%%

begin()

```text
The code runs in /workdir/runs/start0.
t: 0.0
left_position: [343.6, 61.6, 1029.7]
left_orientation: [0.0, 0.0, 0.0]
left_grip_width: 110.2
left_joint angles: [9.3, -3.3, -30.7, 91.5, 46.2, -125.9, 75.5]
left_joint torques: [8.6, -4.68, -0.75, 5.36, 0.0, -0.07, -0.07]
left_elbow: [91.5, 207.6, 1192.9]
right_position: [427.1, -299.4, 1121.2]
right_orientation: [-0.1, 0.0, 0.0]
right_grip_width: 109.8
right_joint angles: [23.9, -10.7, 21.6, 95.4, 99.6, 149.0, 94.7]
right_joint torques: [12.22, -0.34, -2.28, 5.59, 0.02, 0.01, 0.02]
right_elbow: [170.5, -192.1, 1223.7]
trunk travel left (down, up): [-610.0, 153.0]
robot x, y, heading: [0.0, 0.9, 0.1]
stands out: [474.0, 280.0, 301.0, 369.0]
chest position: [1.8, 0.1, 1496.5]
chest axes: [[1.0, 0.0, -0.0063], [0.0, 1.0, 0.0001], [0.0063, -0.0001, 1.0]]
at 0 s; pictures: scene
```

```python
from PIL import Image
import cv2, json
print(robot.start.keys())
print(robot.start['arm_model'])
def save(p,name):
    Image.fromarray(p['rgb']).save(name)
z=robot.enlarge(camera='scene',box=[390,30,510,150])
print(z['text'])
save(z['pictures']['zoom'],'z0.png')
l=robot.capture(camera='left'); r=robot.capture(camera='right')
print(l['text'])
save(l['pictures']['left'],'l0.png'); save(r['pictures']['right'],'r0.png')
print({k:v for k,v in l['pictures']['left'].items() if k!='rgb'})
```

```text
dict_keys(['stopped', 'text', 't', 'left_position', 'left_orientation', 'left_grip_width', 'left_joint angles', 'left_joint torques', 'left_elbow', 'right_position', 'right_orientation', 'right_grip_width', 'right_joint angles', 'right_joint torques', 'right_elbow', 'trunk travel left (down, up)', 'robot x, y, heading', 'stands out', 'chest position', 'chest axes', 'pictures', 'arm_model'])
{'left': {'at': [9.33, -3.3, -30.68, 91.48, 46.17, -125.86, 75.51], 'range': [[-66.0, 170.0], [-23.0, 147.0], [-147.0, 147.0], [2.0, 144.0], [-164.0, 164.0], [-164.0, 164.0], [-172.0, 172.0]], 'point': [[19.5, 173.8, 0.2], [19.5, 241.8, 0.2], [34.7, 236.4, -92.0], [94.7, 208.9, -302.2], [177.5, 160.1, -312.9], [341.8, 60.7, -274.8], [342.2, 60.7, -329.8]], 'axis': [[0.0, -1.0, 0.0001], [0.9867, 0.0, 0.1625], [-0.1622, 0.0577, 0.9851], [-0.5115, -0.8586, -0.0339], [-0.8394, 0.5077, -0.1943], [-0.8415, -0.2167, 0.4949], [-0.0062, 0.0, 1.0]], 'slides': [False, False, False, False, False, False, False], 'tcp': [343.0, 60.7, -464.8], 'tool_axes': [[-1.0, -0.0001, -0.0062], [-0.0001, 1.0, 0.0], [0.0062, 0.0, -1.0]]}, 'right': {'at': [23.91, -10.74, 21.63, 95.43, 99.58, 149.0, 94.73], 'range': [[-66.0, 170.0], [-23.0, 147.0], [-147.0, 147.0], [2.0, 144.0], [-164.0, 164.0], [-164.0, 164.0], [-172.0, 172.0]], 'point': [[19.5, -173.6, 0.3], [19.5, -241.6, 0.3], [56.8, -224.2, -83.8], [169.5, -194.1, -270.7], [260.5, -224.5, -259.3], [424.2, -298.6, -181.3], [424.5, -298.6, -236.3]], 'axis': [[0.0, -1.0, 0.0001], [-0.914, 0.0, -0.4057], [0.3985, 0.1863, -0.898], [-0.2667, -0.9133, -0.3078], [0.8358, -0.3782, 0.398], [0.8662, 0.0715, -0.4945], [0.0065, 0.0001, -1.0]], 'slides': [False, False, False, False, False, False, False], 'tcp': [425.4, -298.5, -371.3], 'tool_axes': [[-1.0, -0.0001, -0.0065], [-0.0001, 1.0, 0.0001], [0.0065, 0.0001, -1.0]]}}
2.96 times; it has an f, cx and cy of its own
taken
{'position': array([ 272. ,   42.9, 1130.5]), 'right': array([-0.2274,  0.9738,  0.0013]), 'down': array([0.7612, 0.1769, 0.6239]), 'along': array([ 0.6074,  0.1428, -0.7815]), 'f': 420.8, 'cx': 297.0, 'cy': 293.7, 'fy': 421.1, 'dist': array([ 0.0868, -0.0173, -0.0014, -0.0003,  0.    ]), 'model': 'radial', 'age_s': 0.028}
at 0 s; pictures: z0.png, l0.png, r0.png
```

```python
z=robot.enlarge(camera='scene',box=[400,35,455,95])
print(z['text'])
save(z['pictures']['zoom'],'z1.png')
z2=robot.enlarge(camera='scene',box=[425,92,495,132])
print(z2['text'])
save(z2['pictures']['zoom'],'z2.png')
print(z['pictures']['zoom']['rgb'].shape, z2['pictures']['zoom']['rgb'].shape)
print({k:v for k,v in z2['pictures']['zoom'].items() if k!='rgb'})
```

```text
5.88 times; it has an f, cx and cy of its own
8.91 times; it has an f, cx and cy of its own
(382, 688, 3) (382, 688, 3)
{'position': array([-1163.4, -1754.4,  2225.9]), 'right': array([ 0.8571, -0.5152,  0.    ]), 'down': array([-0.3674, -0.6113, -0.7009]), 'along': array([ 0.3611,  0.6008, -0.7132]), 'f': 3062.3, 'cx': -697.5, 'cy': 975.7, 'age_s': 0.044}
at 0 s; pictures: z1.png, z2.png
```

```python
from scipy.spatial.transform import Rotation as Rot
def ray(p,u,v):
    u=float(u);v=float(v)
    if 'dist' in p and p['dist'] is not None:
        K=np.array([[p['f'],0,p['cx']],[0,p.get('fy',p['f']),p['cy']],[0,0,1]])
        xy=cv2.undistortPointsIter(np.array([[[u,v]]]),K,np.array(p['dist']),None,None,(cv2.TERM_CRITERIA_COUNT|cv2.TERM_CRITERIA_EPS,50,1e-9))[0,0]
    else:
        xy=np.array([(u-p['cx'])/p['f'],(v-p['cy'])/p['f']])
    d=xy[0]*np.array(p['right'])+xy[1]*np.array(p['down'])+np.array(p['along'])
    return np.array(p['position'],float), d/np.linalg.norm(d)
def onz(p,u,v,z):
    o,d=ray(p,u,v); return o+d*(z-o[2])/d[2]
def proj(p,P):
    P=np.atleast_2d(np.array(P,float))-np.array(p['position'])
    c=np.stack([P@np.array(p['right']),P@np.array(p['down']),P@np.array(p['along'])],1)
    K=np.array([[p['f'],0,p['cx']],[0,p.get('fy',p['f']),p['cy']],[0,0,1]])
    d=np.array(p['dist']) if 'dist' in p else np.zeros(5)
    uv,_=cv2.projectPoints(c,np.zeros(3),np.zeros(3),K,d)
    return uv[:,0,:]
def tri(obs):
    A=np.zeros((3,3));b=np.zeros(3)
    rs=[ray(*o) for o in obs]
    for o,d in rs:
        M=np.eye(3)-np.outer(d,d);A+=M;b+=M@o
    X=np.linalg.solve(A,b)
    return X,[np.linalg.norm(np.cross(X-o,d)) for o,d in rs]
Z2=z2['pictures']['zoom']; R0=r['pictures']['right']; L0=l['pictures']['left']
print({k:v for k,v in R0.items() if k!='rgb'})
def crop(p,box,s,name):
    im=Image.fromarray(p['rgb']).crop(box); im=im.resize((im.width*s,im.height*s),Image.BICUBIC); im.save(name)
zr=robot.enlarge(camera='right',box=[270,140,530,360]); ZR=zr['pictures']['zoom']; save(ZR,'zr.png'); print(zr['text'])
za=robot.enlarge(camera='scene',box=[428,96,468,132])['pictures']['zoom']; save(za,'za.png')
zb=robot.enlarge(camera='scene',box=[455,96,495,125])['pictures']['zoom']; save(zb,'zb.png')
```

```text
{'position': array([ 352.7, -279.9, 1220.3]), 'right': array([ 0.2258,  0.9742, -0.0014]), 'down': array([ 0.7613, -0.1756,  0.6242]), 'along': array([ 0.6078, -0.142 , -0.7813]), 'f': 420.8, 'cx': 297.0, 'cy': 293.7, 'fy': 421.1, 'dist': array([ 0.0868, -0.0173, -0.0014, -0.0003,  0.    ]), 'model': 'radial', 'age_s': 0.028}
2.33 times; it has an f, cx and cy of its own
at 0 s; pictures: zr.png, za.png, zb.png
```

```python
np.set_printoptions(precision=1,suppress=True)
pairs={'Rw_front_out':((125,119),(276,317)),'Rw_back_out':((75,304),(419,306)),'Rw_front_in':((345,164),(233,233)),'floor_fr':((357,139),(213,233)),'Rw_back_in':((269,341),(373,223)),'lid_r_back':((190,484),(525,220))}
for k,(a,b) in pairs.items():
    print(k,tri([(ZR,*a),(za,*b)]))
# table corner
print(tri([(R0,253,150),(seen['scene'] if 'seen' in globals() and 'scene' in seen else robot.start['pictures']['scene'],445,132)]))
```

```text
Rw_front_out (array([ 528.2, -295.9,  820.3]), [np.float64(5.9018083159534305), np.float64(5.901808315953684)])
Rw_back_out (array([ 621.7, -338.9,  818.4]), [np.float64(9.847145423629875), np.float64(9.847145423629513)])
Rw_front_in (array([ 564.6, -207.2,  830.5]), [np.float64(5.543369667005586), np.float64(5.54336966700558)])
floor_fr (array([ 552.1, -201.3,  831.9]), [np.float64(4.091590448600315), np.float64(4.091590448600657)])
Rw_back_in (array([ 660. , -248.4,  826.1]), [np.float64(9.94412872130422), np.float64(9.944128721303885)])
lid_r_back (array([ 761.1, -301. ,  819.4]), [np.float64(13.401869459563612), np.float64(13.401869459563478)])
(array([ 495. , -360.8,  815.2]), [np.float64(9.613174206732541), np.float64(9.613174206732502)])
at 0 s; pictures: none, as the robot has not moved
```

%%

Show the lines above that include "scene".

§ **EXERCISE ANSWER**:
at 0 s; pictures: scene
z=robot.enlarge(camera='scene',box=[390,30,510,150])
z=robot.enlarge(camera='scene',box=[400,35,455,95])
z2=robot.enlarge(camera='scene',box=[425,92,495,132])
za=robot.enlarge(camera='scene',box=[428,96,468,132])['pictures']['zoom']; save(za,'za.png')
zb=robot.enlarge(camera='scene',box=[455,96,495,125])['pictures']['zoom']; save(zb,'zb.png')
print(tri([(R0,253,150),(seen['scene'] if 'seen' in globals() and 'scene' in seen else robot.start['pictures']['scene'],445,132)]))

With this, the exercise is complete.